Last October, I won a contest to name a new-to-science deep sea coral. I proposed “golden labyrinth coral,” explaining in my entry:
I chose this name along the same reasoning as ancient Greek historian Herodotus (c.484 – c.424 BCE), one of the earliest scholars to record the existence of a labyrinth, when he wrote: “I found it greater than words can say.” I wanted the name to reflect a greater value than most people place on deep sea corals.
The polyps reminded me of the Greek key symbol seen in so many ancient friezes and of the endless branching and turning of labyrinths. Labyrinths have a sense of mystery, as do deep ocean habitats and beings who survive in a place that is deadly to our species. Labyrinths also have a sense of the holy, the sacred, which we must extend to the wild places and wildlife with which we share our world.
Gold has correlations with great value, with riches and treasures. We also associate gold with a sense of longevity, of perpetuity, for it has been precious to humankind for millennia. So too must we hold our companions on Planet Ocean, be they polyp-ed or plain, scaled or shelled, finned or feathered or furred, barked or stemmed or vined.
The “new-to-science” descriptor is important. There’s nothing really “discovered” about new species; they’ve been hanging around for eons. But we don’t consider them discovered—real—until we give them a name (in this case, Thouarella aureolabyrinthea), vet it with the International Commission on Zoological Nomenclature, and publish it in a peer-reviewed science journal. The coral I named has been around for thousands, maybe millions of years, minding its own coral business and existing in its coral umwelt. It’s new to us only because we’re newly able to explore such abyssal depths.
The coral of course doesn’t care what we call it. But for humans, naming is a serious, sacred business, perhaps one of the most important we do.

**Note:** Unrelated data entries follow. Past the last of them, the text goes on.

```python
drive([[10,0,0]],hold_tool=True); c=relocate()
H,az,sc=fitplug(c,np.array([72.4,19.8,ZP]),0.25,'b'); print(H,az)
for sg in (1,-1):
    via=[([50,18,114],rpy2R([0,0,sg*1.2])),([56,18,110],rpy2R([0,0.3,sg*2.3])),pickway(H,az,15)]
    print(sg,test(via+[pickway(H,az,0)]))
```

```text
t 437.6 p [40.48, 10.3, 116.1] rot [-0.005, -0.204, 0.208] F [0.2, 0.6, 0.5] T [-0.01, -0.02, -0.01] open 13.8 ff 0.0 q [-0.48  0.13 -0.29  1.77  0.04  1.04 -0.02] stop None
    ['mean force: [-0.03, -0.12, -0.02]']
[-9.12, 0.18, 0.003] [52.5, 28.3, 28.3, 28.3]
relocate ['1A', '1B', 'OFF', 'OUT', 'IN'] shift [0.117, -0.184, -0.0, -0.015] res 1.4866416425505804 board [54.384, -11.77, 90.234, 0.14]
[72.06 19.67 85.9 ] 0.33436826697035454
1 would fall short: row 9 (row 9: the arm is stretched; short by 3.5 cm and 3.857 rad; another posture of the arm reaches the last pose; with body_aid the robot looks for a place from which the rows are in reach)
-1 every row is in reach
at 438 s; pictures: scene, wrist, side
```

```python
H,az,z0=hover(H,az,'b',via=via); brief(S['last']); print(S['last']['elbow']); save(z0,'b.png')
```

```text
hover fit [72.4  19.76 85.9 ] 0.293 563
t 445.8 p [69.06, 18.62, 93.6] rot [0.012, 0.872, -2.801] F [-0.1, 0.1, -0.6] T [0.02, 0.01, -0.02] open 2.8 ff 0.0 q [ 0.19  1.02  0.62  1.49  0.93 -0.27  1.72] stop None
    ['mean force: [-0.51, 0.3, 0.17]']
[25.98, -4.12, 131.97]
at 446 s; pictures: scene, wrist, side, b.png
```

We name things to make them “real,” as in the tradition of some cultures that nothing exists until it is named. In the Bible, after God created animals, He brought them to be named by Adam: “So the man gave names to all the livestock, the birds in the sky and all the wild animals.” Because, in this tradition, they were to be subject to humans? Because God wanted humans to finish the act of creation by realizing our responsibility to them? Because it was a recognition that humans and animals were to be real to each other, sacred companions to each other?